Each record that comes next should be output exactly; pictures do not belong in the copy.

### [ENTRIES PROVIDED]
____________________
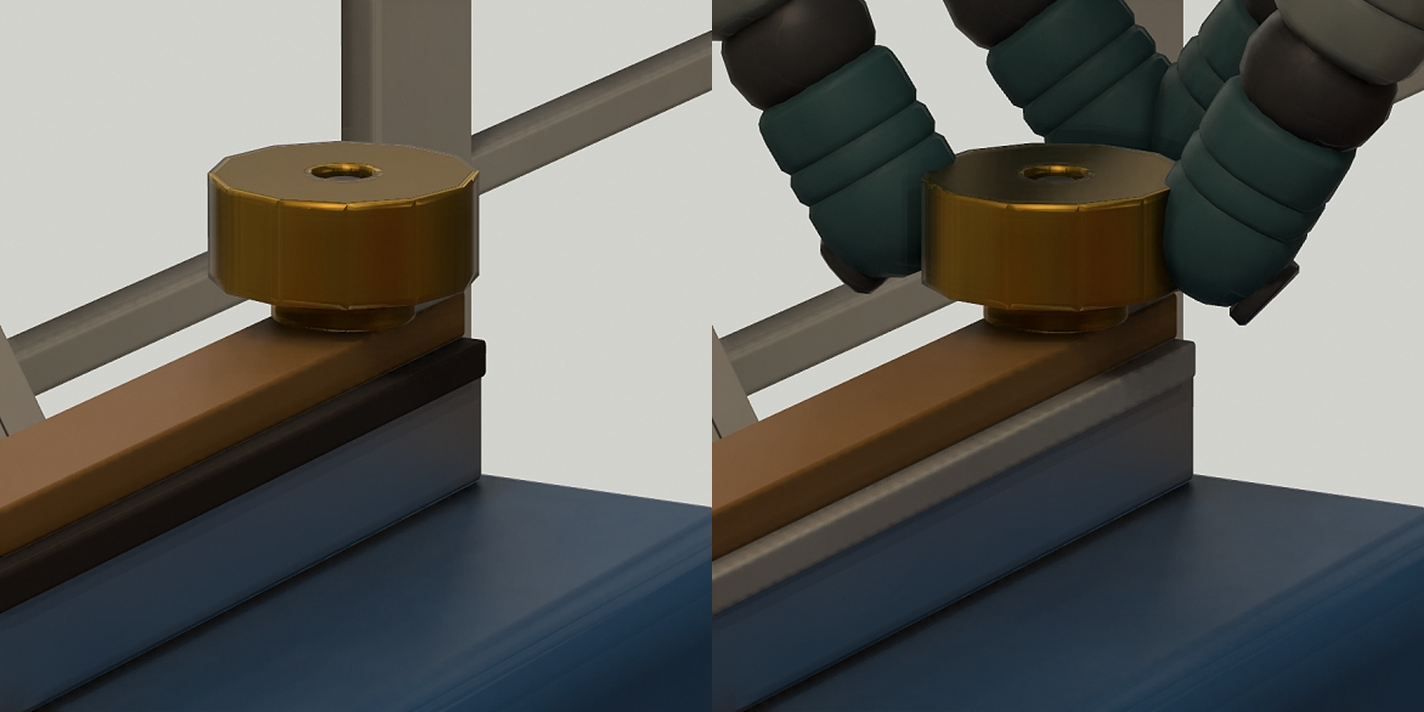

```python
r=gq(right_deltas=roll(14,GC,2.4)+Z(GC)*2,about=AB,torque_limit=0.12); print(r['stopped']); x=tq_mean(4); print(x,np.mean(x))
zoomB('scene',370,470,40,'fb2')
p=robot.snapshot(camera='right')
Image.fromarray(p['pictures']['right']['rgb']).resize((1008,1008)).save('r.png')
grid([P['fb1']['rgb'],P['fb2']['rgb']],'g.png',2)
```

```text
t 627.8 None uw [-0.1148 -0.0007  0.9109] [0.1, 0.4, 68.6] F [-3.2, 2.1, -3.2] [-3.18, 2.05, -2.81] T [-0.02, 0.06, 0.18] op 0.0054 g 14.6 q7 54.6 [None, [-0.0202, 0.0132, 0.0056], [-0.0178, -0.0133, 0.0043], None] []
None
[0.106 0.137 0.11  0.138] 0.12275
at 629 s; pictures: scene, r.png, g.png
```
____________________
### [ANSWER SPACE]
```python
r=gq(right_deltas=roll(14,GC,2.4)+Z(GC)*2,about=AB,torque_limit=0.12); print(r['stopped']); x=tq_mean(4); print(x,np.mean(x))
zoomB('scene',370,470,40,'fb2')
p=robot.snapshot(camera='right')
Image.fromarray(p['pictures']['right']['rgb']).resize((1008,1008)).save('r.png')
grid([P['fb1']['rgb'],P['fb2']['rgb']],'g.png',2)
```

```text
t 627.8 None uw [-0.1148 -0.0007  0.9109] [0.1, 0.4, 68.6] F [-3.2, 2.1, -3.2] [-3.18, 2.05, -2.81] T [-0.02, 0.06, 0.18] op 0.0054 g 14.6 q7 54.6 [None, [-0.0202, 0.0132, 0.0056], [-0.0178, -0.0133, 0.0043], None] []
None
[0.106 0.137 0.11  0.138] 0.12275
at 629 s; pictures: scene, r.png, g.png
```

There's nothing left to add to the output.